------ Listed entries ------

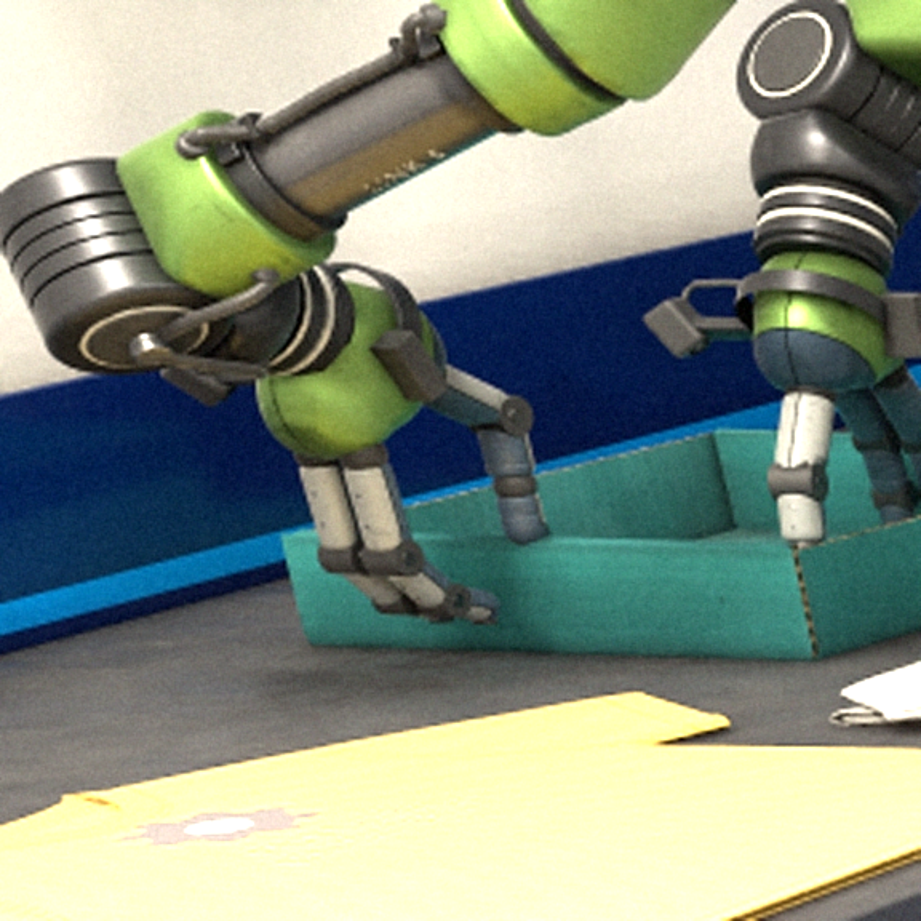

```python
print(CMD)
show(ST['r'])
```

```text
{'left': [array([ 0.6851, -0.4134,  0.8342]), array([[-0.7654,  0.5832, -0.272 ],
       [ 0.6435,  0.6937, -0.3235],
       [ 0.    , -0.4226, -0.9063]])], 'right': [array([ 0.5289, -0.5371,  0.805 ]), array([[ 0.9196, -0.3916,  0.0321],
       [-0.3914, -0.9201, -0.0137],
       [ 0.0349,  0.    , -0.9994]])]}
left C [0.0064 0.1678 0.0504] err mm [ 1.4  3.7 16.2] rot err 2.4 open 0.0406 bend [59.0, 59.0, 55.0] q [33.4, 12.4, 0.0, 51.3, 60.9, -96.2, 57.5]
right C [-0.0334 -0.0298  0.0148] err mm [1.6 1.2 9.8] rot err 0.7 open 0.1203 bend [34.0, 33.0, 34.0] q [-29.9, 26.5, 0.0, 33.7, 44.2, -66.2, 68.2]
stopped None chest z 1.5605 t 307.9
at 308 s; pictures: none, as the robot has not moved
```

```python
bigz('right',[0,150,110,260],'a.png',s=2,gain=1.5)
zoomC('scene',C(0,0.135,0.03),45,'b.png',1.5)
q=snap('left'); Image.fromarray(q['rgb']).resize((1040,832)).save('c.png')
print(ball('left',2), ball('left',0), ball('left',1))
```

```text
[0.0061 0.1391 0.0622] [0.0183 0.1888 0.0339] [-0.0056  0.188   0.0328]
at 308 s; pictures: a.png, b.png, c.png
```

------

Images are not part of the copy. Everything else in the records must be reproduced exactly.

```python
print(CMD)
show(ST['r'])
```

```text
{'left': [array([ 0.6851, -0.4134,  0.8342]), array([[-0.7654,  0.5832, -0.272 ],
       [ 0.6435,  0.6937, -0.3235],
       [ 0.    , -0.4226, -0.9063]])], 'right': [array([ 0.5289, -0.5371,  0.805 ]), array([[ 0.9196, -0.3916,  0.0321],
       [-0.3914, -0.9201, -0.0137],
       [ 0.0349,  0.    , -0.9994]])]}
left C [0.0064 0.1678 0.0504] err mm [ 1.4  3.7 16.2] rot err 2.4 open 0.0406 bend [59.0, 59.0, 55.0] q [33.4, 12.4, 0.0, 51.3, 60.9, -96.2, 57.5]
right C [-0.0334 -0.0298  0.0148] err mm [1.6 1.2 9.8] rot err 0.7 open 0.1203 bend [34.0, 33.0, 34.0] q [-29.9, 26.5, 0.0, 33.7, 44.2, -66.2, 68.2]
stopped None chest z 1.5605 t 307.9
at 308 s; pictures: none, as the robot has not moved
```

```python
bigz('right',[0,150,110,260],'a.png',s=2,gain=1.5)
zoomC('scene',C(0,0.135,0.03),45,'b.png',1.5)
q=snap('left'); Image.fromarray(q['rgb']).resize((1040,832)).save('c.png')
print(ball('left',2), ball('left',0), ball('left',1))
```

```text
[0.0061 0.1391 0.0622] [0.0183 0.1888 0.0339] [-0.0056  0.188   0.0328]
at 308 s; pictures: a.png, b.png, c.png
```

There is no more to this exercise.